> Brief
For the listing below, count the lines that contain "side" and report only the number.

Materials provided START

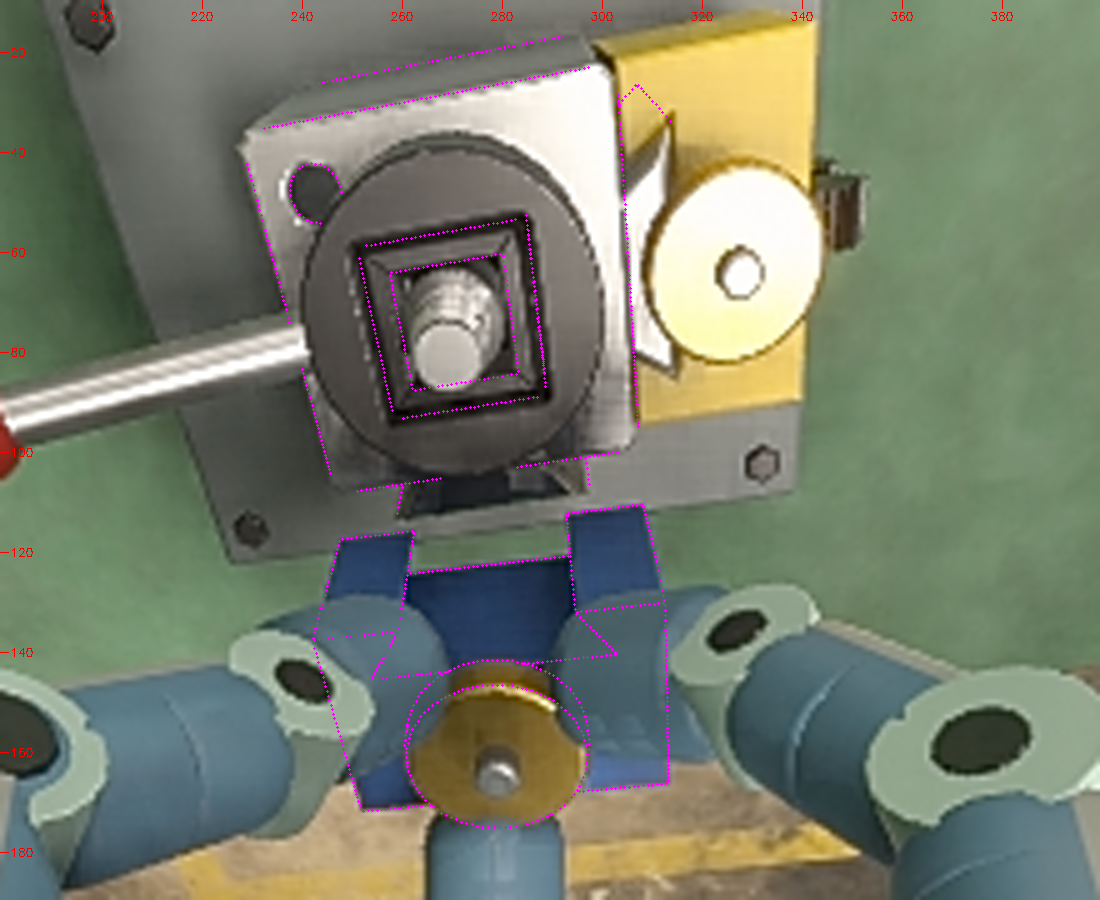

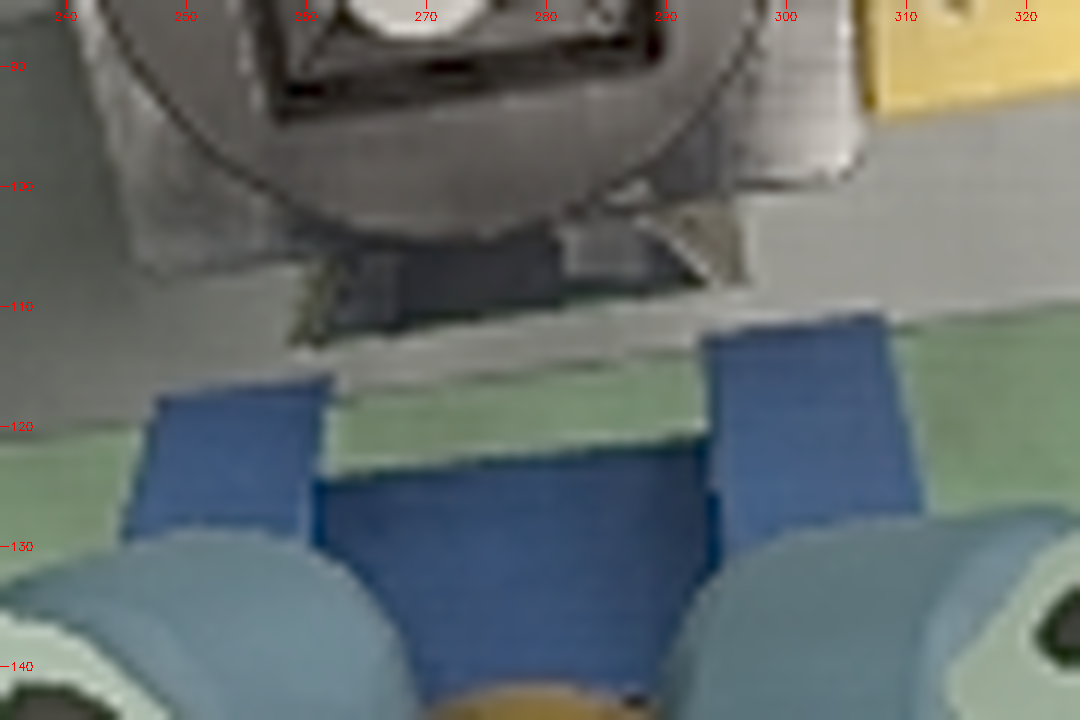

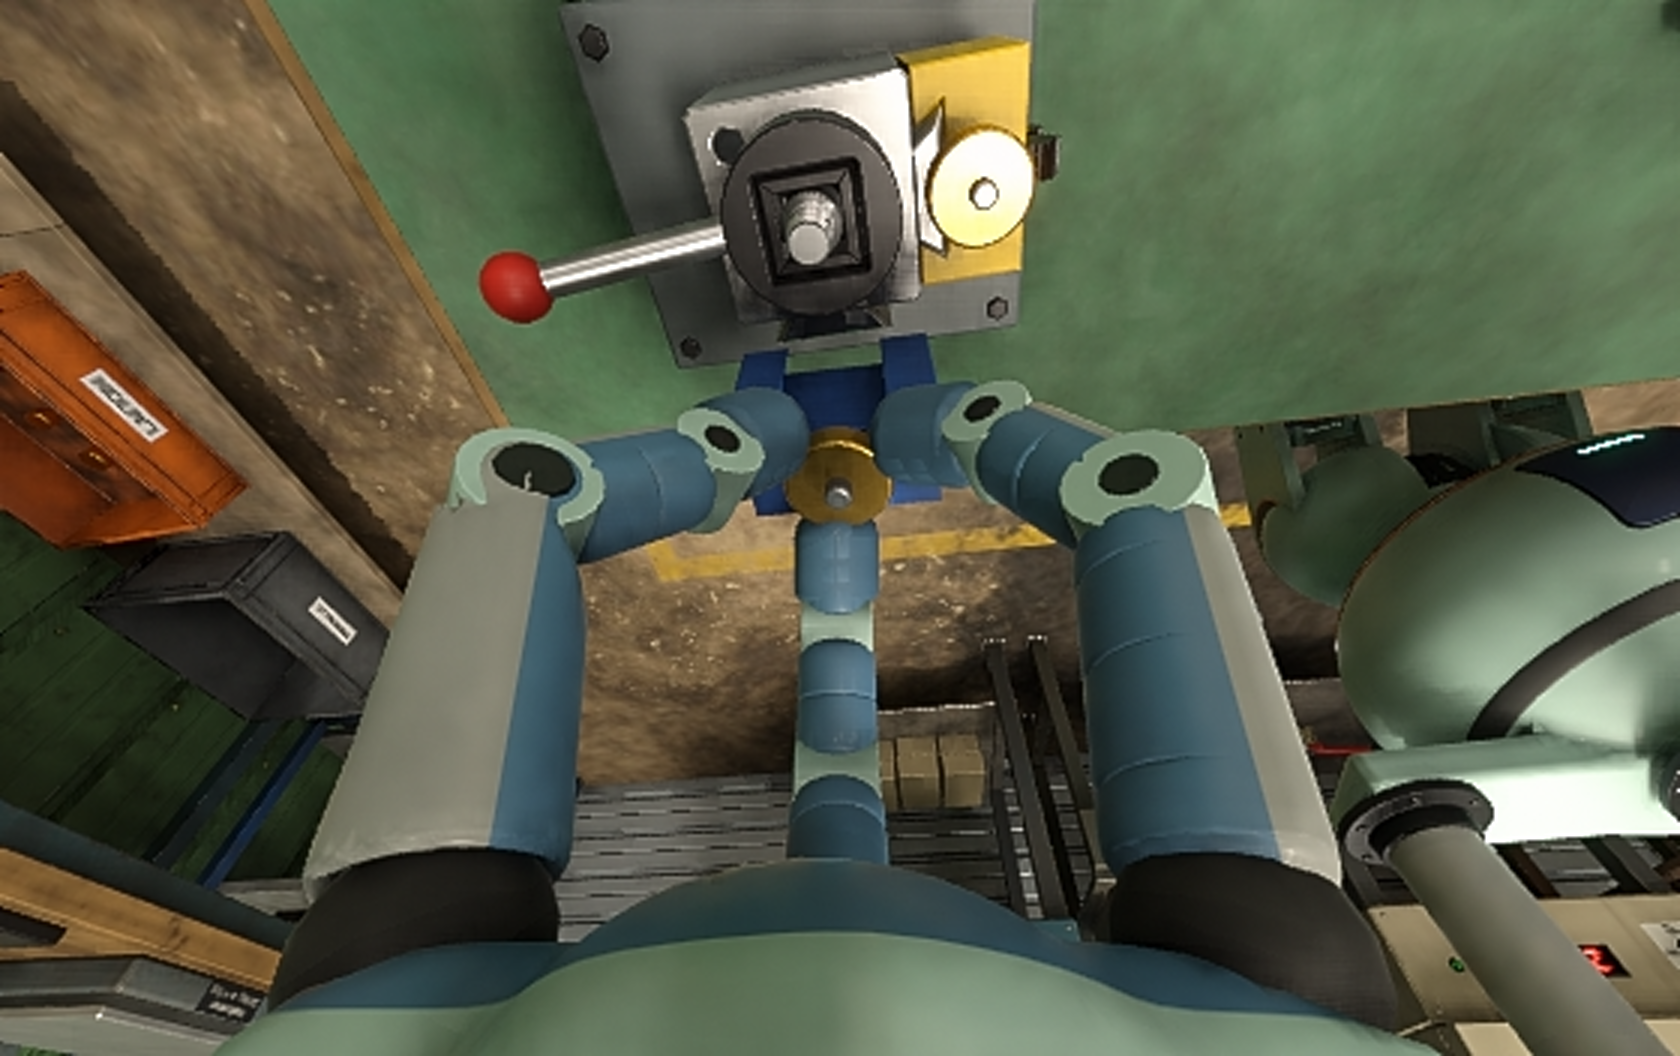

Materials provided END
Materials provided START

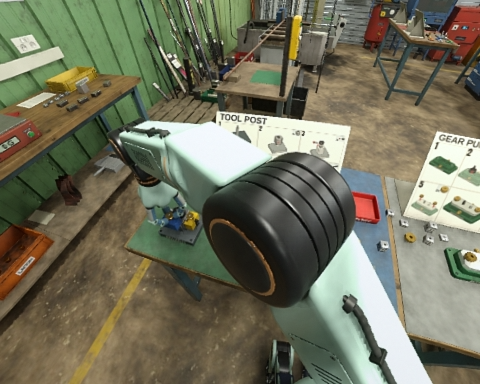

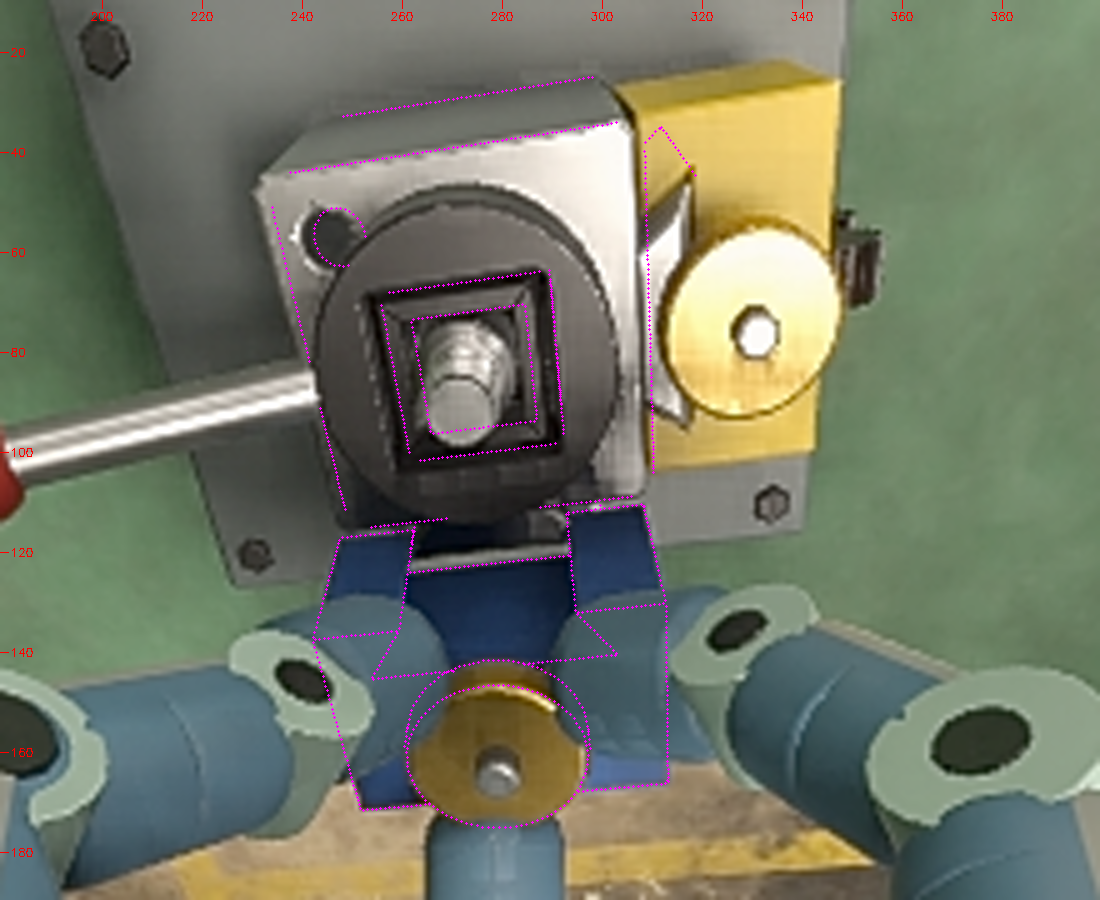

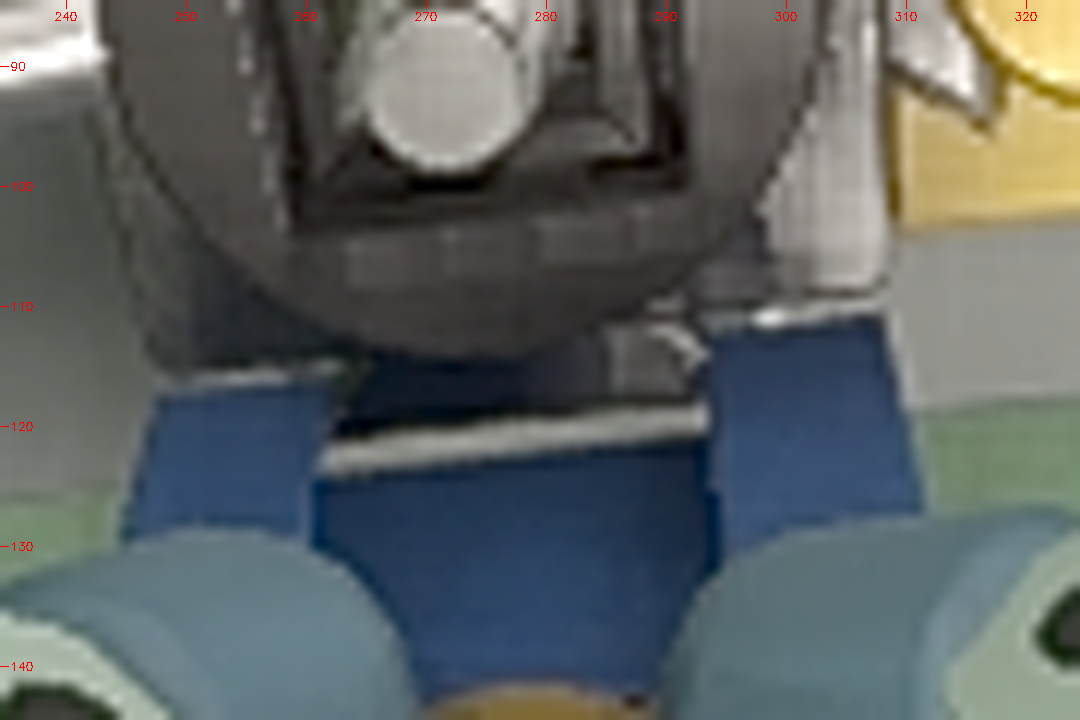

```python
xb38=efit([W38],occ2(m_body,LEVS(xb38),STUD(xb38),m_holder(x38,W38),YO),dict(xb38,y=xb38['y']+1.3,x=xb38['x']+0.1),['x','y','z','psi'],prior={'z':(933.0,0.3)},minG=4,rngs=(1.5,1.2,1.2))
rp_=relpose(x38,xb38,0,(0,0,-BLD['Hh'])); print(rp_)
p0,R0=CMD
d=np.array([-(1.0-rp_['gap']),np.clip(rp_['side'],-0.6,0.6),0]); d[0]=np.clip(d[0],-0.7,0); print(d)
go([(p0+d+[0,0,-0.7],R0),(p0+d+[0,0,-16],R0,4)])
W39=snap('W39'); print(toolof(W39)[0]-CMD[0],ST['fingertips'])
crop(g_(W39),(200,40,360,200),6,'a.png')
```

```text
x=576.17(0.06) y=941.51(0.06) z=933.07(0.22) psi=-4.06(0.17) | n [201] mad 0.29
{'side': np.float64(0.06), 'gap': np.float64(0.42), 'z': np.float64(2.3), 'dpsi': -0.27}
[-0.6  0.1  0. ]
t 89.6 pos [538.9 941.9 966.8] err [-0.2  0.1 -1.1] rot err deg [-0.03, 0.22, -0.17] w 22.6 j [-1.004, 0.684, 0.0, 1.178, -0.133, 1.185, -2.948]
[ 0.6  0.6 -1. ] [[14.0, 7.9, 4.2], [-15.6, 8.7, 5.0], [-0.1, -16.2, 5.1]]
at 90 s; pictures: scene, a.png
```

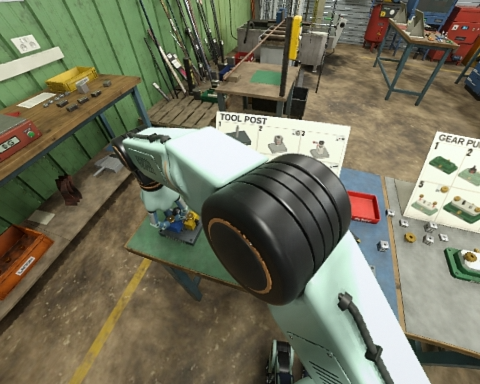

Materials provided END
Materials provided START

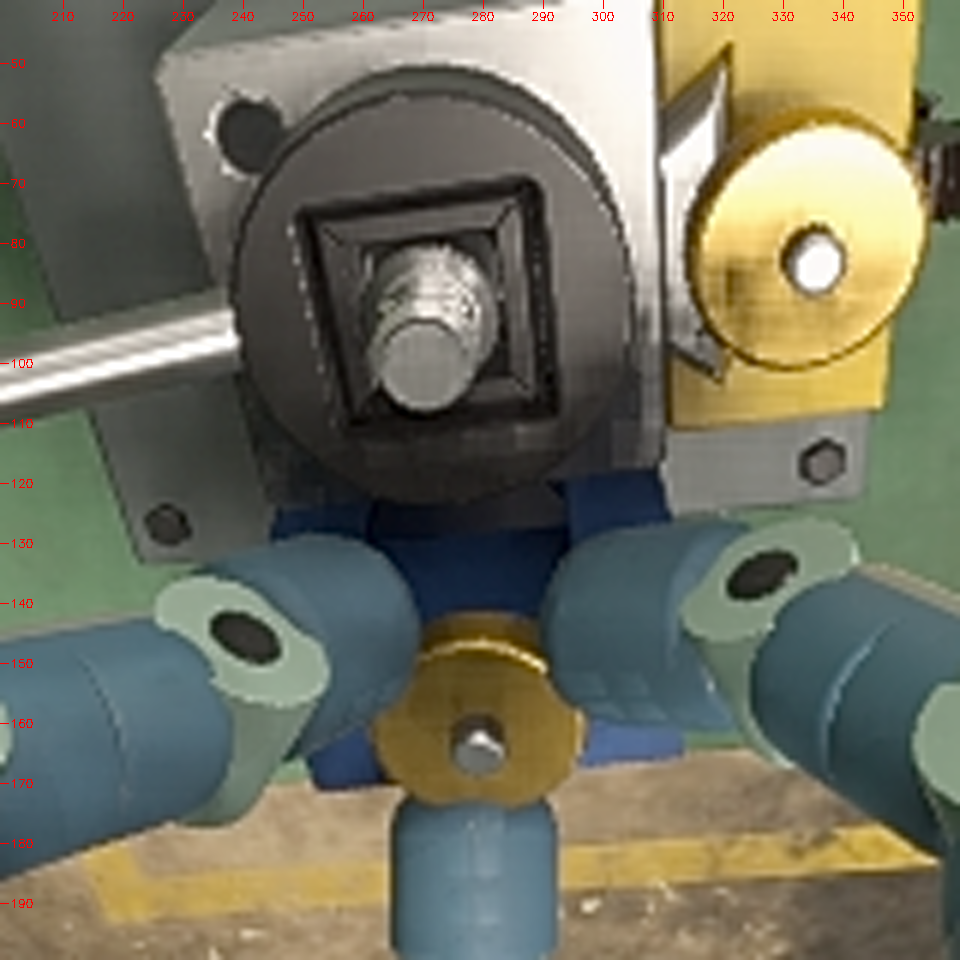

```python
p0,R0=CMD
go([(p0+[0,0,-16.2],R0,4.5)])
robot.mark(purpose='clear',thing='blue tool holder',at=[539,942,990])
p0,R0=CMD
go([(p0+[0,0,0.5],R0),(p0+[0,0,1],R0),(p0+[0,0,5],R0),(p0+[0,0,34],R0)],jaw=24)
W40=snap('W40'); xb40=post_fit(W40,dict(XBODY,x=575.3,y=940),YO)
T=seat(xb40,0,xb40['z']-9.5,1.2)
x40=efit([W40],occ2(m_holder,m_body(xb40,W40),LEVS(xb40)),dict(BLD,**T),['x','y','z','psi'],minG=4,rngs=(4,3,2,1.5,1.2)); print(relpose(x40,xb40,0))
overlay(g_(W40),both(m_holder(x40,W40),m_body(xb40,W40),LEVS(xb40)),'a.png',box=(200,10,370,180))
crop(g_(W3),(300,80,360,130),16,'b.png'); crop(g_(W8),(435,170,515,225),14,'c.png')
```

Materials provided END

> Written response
2